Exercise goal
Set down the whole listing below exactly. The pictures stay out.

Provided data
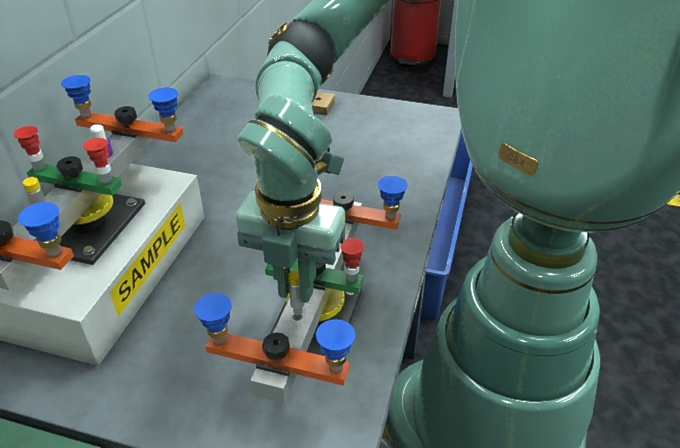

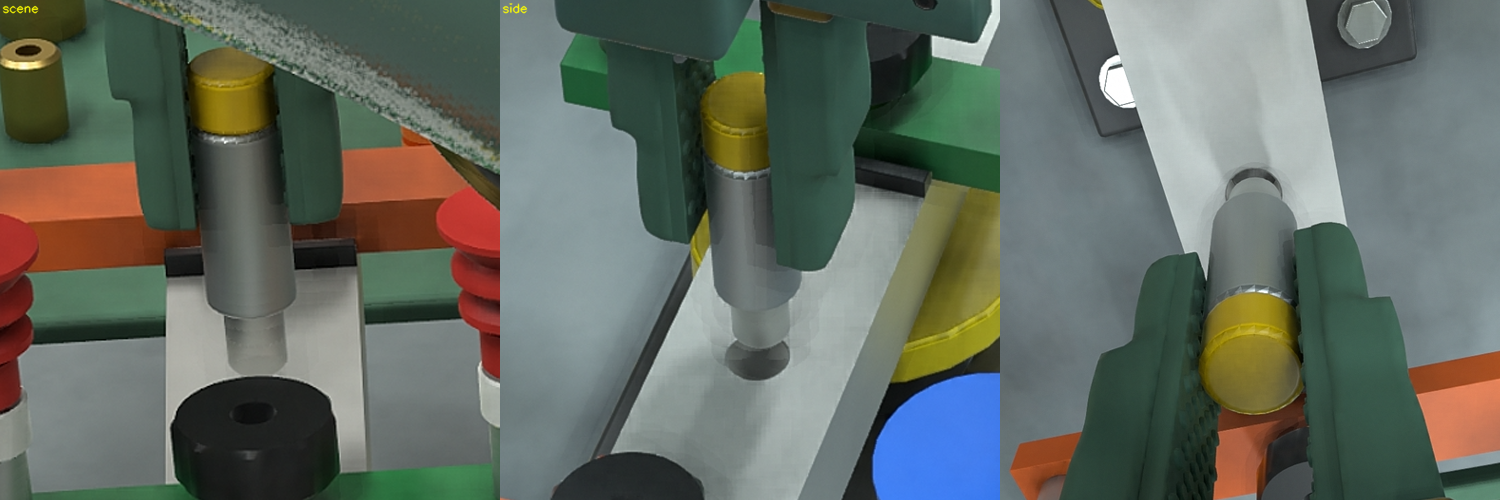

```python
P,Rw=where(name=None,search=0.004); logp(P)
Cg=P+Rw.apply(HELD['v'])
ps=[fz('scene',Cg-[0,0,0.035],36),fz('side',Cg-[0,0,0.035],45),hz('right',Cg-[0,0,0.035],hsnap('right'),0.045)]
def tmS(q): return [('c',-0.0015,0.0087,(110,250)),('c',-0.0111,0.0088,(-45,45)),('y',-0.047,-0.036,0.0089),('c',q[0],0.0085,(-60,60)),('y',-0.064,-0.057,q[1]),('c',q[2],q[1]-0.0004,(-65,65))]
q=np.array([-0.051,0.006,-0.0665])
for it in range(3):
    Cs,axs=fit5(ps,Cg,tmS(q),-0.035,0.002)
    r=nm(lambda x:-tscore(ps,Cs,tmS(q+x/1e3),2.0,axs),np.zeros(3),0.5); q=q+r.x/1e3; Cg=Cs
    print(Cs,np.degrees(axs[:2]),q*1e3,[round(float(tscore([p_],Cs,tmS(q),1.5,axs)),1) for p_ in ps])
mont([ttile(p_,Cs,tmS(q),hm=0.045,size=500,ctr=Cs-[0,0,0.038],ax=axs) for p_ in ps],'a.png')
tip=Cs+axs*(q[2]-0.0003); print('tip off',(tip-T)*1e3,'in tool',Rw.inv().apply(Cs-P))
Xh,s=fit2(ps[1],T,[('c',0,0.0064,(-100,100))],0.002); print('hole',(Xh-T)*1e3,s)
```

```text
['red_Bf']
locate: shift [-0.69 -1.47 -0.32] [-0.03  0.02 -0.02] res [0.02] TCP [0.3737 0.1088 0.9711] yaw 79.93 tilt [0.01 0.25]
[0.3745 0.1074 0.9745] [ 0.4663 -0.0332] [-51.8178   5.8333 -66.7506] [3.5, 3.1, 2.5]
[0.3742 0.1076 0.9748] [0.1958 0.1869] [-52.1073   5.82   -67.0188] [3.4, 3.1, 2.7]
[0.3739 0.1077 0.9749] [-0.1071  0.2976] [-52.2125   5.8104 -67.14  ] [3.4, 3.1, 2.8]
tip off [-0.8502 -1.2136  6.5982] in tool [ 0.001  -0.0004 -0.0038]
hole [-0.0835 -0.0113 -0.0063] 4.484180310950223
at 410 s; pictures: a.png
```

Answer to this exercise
```python
P,Rw=where(name=None,search=0.004); logp(P)
Cg=P+Rw.apply(HELD['v'])
ps=[fz('scene',Cg-[0,0,0.035],36),fz('side',Cg-[0,0,0.035],45),hz('right',Cg-[0,0,0.035],hsnap('right'),0.045)]
def tmS(q): return [('c',-0.0015,0.0087,(110,250)),('c',-0.0111,0.0088,(-45,45)),('y',-0.047,-0.036,0.0089),('c',q[0],0.0085,(-60,60)),('y',-0.064,-0.057,q[1]),('c',q[2],q[1]-0.0004,(-65,65))]
q=np.array([-0.051,0.006,-0.0665])
for it in range(3):
    Cs,axs=fit5(ps,Cg,tmS(q),-0.035,0.002)
    r=nm(lambda x:-tscore(ps,Cs,tmS(q+x/1e3),2.0,axs),np.zeros(3),0.5); q=q+r.x/1e3; Cg=Cs
    print(Cs,np.degrees(axs[:2]),q*1e3,[round(float(tscore([p_],Cs,tmS(q),1.5,axs)),1) for p_ in ps])
mont([ttile(p_,Cs,tmS(q),hm=0.045,size=500,ctr=Cs-[0,0,0.038],ax=axs) for p_ in ps],'a.png')
tip=Cs+axs*(q[2]-0.0003); print('tip off',(tip-T)*1e3,'in tool',Rw.inv().apply(Cs-P))
Xh,s=fit2(ps[1],T,[('c',0,0.0064,(-100,100))],0.002); print('hole',(Xh-T)*1e3,s)
```

```text
['red_Bf']
locate: shift [-0.69 -1.47 -0.32] [-0.03  0.02 -0.02] res [0.02] TCP [0.3737 0.1088 0.9711] yaw 79.93 tilt [0.01 0.25]
[0.3745 0.1074 0.9745] [ 0.4663 -0.0332] [-51.8178   5.8333 -66.7506] [3.5, 3.1, 2.5]
[0.3742 0.1076 0.9748] [0.1958 0.1869] [-52.1073   5.82   -67.0188] [3.4, 3.1, 2.7]
[0.3739 0.1077 0.9749] [-0.1071  0.2976] [-52.2125   5.8104 -67.14  ] [3.4, 3.1, 2.8]
tip off [-0.8502 -1.2136  6.5982] in tool [ 0.001  -0.0004 -0.0038]
hole [-0.0835 -0.0113 -0.0063] 4.484180310950223
at 410 s; pictures: a.png
```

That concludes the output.